9.                  God’s new covenant is new also because the one who mediates it is one greater than Moses.
While we were busy breaking our promises with God in the old covenant, he was making one with us. God said in Jeremiah 31 he would forgive our wickedness and remember our sins no more. That covenant was realized in the work of his Son Jesus.
10.              Jesus is the fulfillment of God’s promises of forgiveness and eternal life. He lived the life we should have lived, died our death, and paid the ultimate price. There was hell to pay for the promises we broke and the relationship we destroyed with God, and Jesus Christ paid it. He suffered hell for us on the cross when he cried out, “My God, my God, why have you forsaken me?”
11.              God didn’t stop there. Not only did he earn our forgiveness, but he promised to bring it to us. He fulfilled that promise at our Baptism, when our sins were forgiven and we were given the gift of faith. That baptismal promise is as effective today as when it was first made. So often I hear Christians say, “I don’t feel forgiven. My sin is too big.” God’s promises are sure. They aren’t dependent on us. The Bible constantly reminds us of that. God promised the Israelites a way out of slavery in Egypt and a new home. Even though they doubted God, cursed the hardship of the wilderness, and built a golden idol, Joshua led them into the Promised Land and proclaimed, “Not one word has failed of all the good things that the Lord your God promised concerning you” (Josh 23:14). God promised David that the Messiah would be his descendant.
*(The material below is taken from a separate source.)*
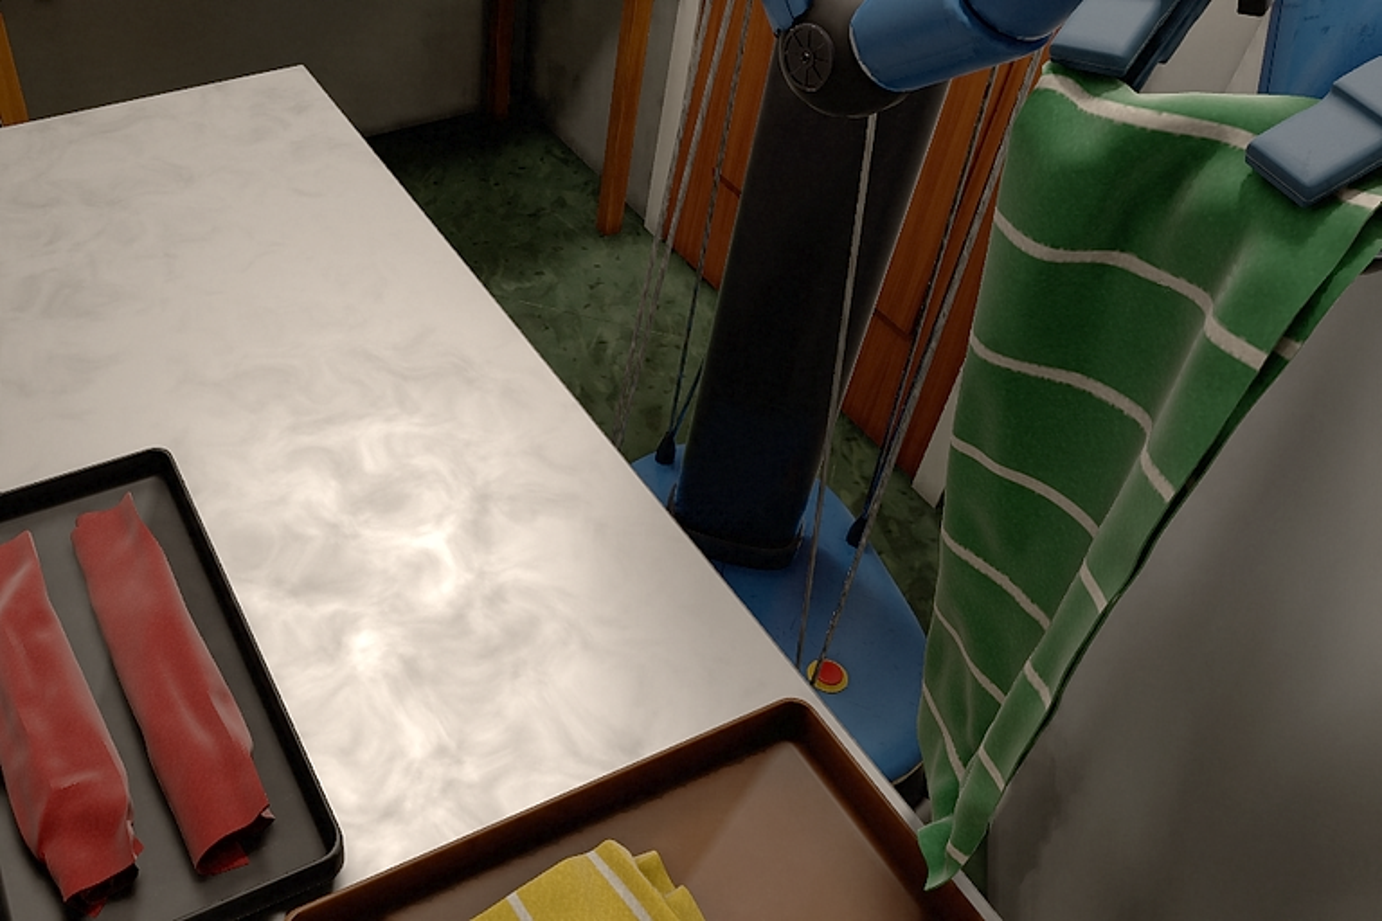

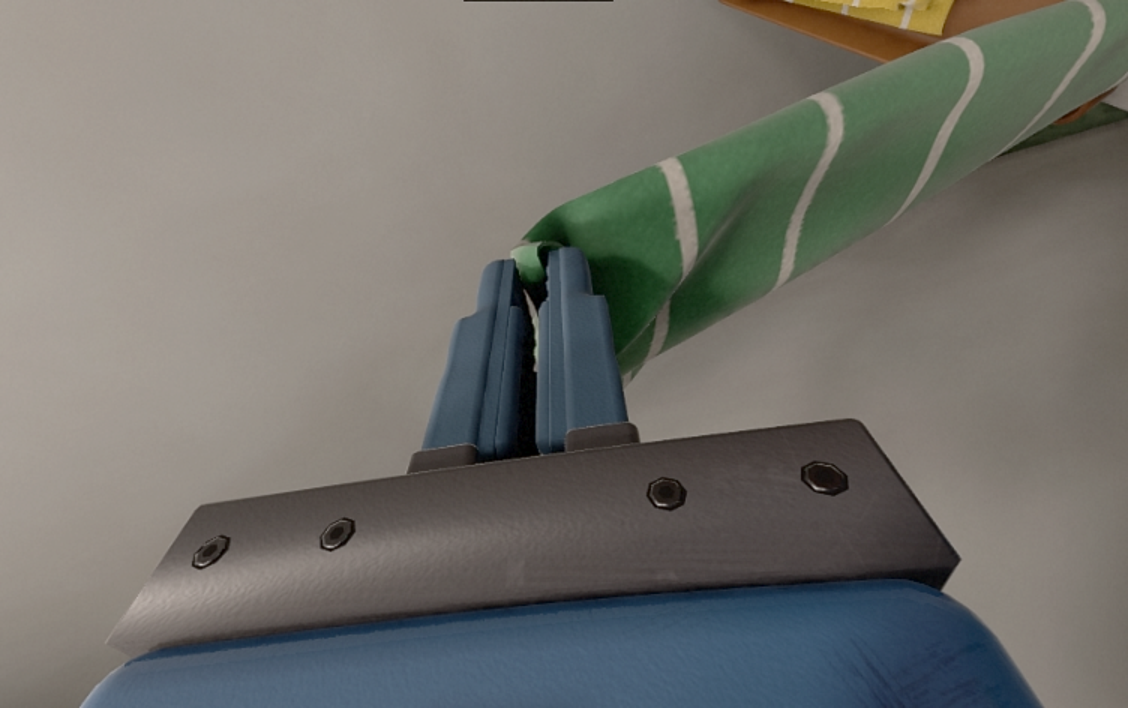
Even when David committed adultery with Bathsheba and tried to cover over his sin, God traced the line of Christ through their offspring.
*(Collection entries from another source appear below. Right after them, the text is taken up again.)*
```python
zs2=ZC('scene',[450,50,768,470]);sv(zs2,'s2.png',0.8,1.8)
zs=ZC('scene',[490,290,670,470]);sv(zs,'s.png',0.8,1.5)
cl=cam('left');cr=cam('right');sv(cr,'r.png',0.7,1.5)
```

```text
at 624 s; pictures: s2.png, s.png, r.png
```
12.              Have you come here today feeling guilty because you haven’t talked to your kids about Christ? Do you regret doing something that hurt your marriage? Are you sorry that worship and Bible study haven’t been a priority in your life? Well, I want you to know that forgiveness is yours right now. Not after you do 14 good deeds or get a warm fuzzy feeling inside that tells you you’re forgiven. God forgives you, loves you, has a relationship with you because he has promised it to you through His Son Jesus Christ who has given to us a new and better covenant.
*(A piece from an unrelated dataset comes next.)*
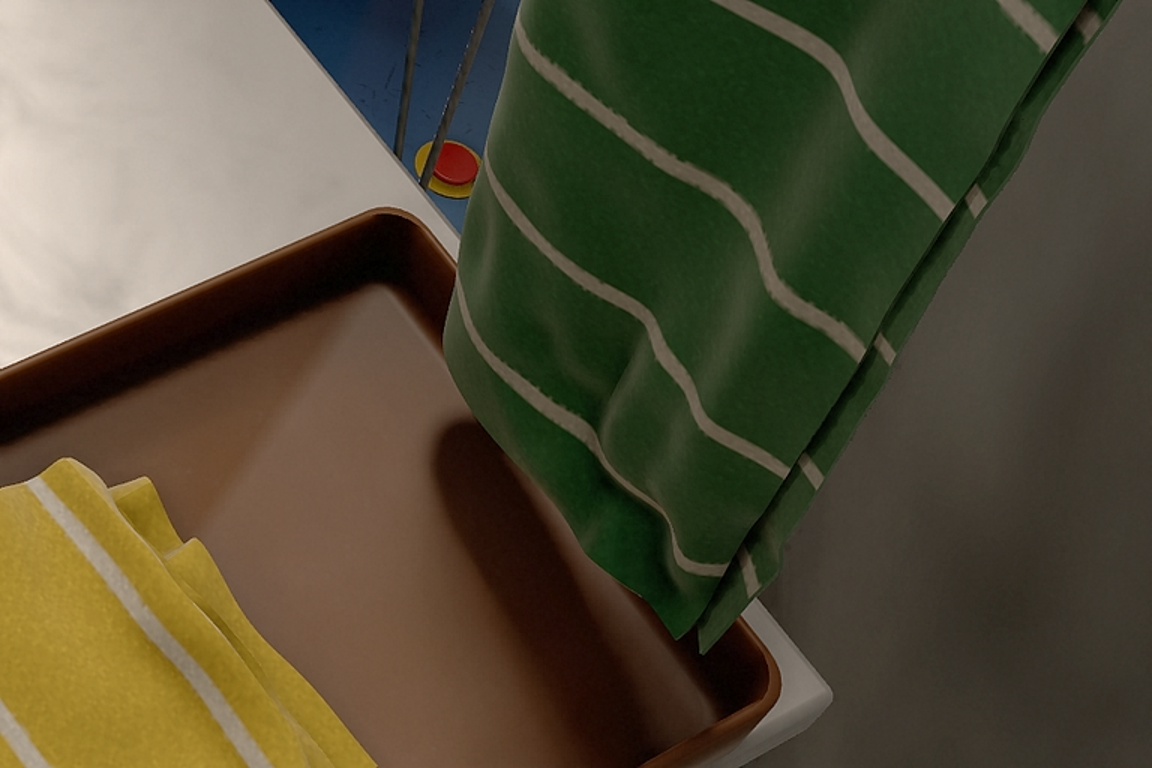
13.              Now that we live in the new covenant of God in Christ Jesus, our promises are our Christian witness. We’re only able to say, “I promise,” and keep it, because of a God who has done that very thing in our lives. In an age when divorce is increasingly rampant, a happily married couple points to Christ. When it’s easier for everyone to inhale dinner and let the kids go play, a family that sets aside time for devotions shows their neighbors that God is the priority. When society says putting your parents away at the first sign of disease—or even killing them—is okay, children who provide for their parents’ need, even at a great personal cost, show they believe something different. This won’t be easy, and you’ll break your promises again. But when you do, God will lead you to this place, this altar. You’ll kneel under the weight of your broken promises, receive bread and wine and, attached to them, the very words of Christ: “This is my body. This is my blood. You are forgiven. Amen!